De regieverpleegkundige stelt op basis van klinisch redeneren de behoefte aan verpleegkundige zorg vast op lichamelijk, psychisch, functioneel en sociaal gebied, indiceert en verleent deze zorg in complexe situaties volgens het verpleegkundig proces, op basis van Evidence Based Practice (EBP).
Praktijk doelen
De regieverpleegkundige:
integreert de stappen van het klinisch redeneren in een casuïstiek bespreking op de verpleegafdeling.
beschrijft ter voorbereiding een bestaande casuïstiek.
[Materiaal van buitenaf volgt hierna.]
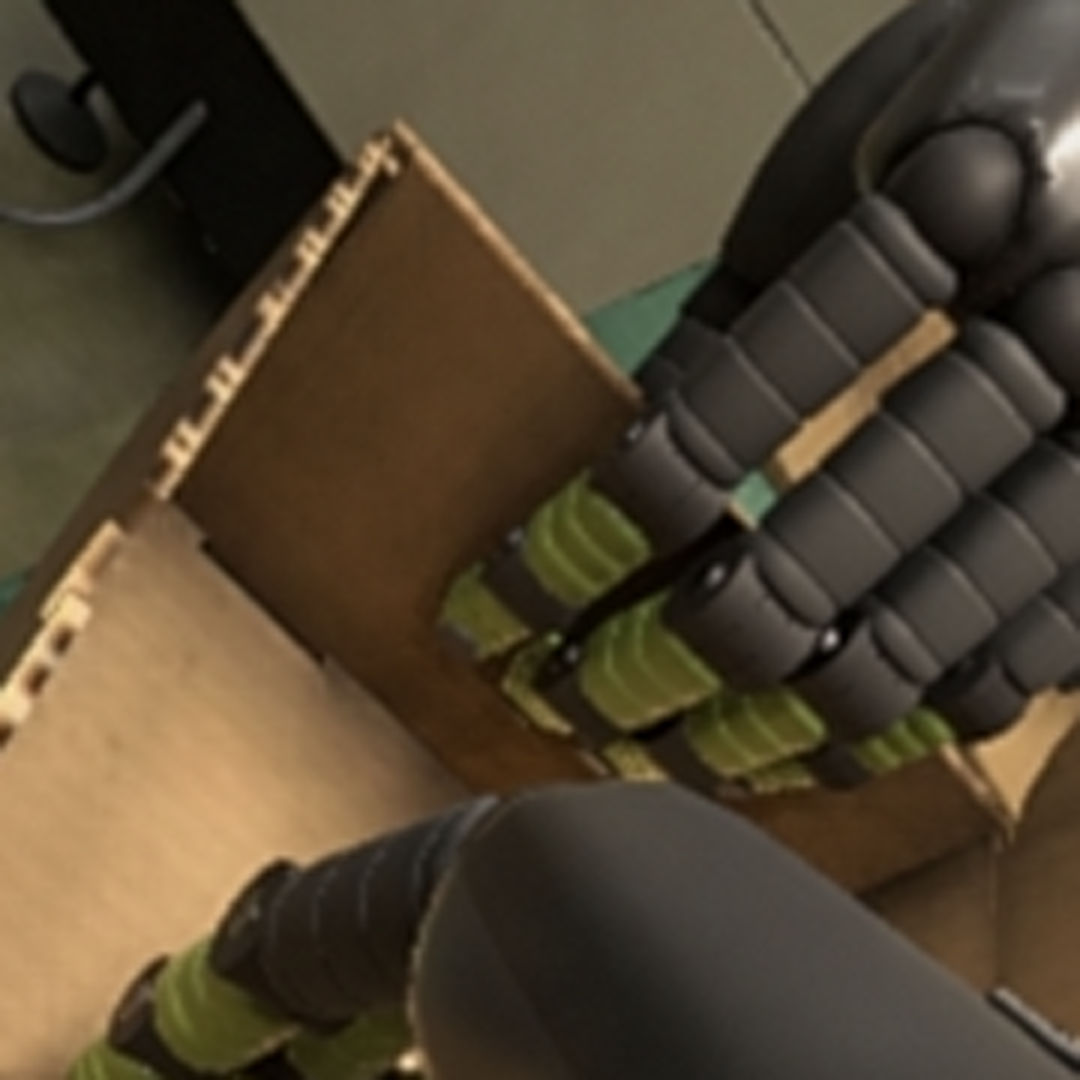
Maakt daarbij gebruik van diverse bronnen in de verschillende fasen van het verpleegkundig proces.
bespreekt op basis van de verzamelde informatie de verpleegkundige zorgvragen, zorgresultaten en interventies.
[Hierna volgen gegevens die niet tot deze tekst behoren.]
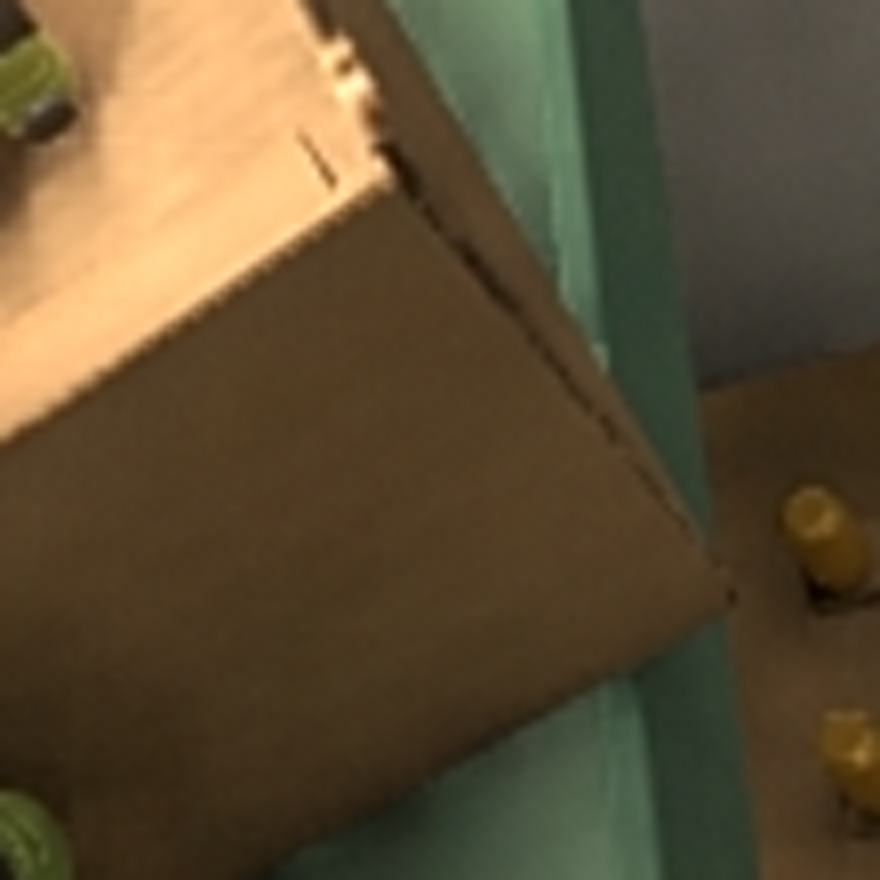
is voorzitter van een casuïstiekbespreking, waarbij ze het verloop kan monitoren, waar nodig bijstellen en de resultaten evalueren bij zorgproblemen in de vier gebieden van het menselijk functioneren.
is in staat om op een verpleegafdeling, een moment te bepalen om een casus te bespreken aan de hand van klinisch redeneren.
is mede verantwoordelijk om wekelijks een casus aan de hand van klinisch redeneren te bespreken en stemt dit af met haar collega’s.
kan naar aanleiding van een besproken casus een PICO beschrijven en dit toepassen in EBP.
nodigt indien wenselijk of toegevoegde waarde heeft een andere discipline uit.
Attitude doelen
De regieverpleegkundige:
toont verantwoordelijkheid voor het eigen handelen.
houdt in haar handelen rekening met de wensen, behoeften van zorgvrager en diens naasten.
ziet de zorgvrager als partner in het vaststellen van zorg.
toont een onderzoekende houding richting zorgvrager bij de analyse van de zorgvragen.
communiceert met collega’s, de arts en de patiënt en zijn naasten.